Mit diesem Bericht unzufrieden, verlangte Ewald Trzonnek, daß das Schicksal des Juxbriefes restlos geklärt werde. Er begehrte zu wissen, wer das Brief- und Postgeheimnis verletzt habe, das Artikel 10 der bundesdeutschen Verfassung auch für den Briefwechsel Zielinski-Trzonnek garantiere.
In der optimistischen Hoffnung, den Bruch seines Briefgeheimnisses am besten mit Hilfe ministerieller Unterstützung aufzuklären, richtete Trzonnek eine Dienstaufsichtsbeschwerde an den niedersächsischen Minister des Innern. Zugleich beschwerte er sich über seine vorläufige Festnahme.

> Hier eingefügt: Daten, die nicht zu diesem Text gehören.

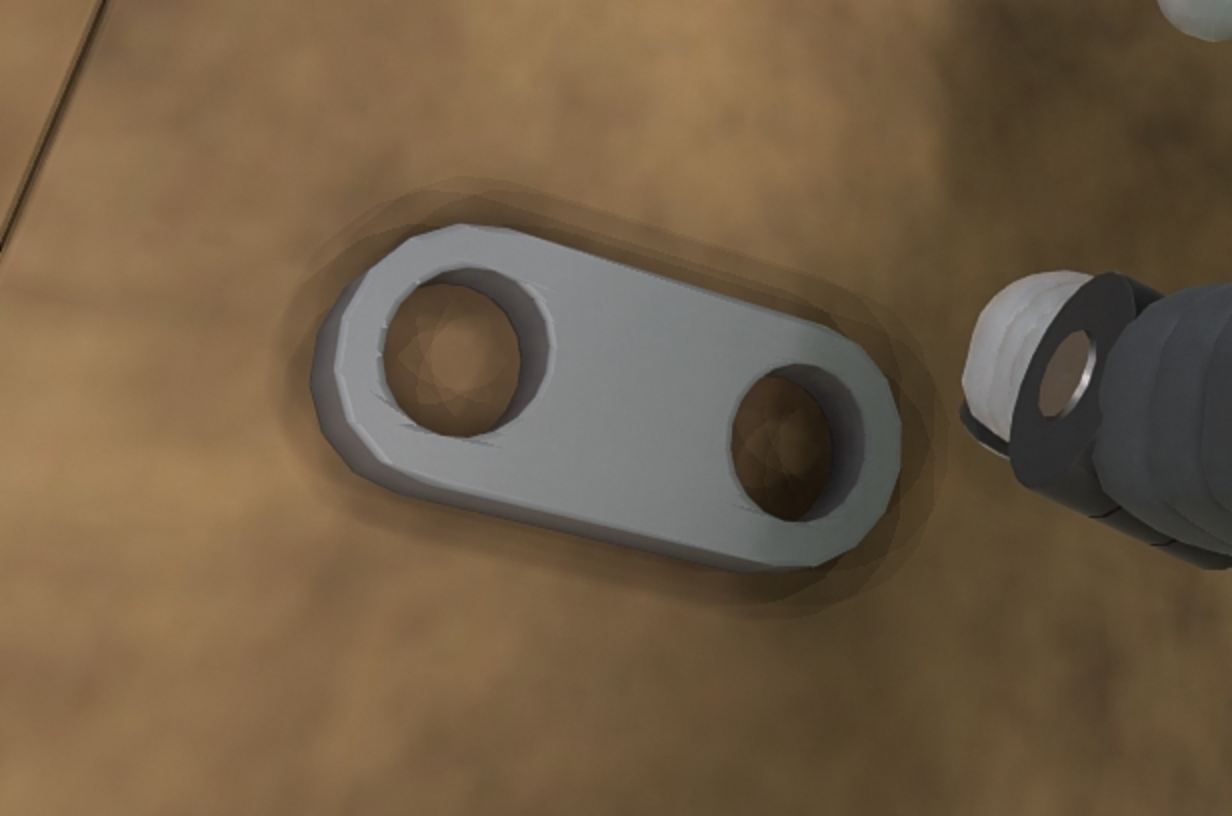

Vier Monate später teilte der Minister dem Eingeber Trzonnek mit, er sehe keine Veranlassung, gegen die Beamten ... einzuschreiten«. Die Festnahme habe sich Trzonnek selbst zuzuschreiben, da er nur zögernd und erst nach Belehrung über die strafrechtlichen Folgen den Verfasser ... des Rundschreibens angegeben« habe.
Während Trzonnek argwöhnte, ein Verfassungsschützler habe das kompromittierende Schreiben abgefangen, gab ihm das Ministerium nur die vage Auskunft, die »Nachrichtenstelle Hannover« habe das Schriftstück »von einer unbekannten Person« erhalten.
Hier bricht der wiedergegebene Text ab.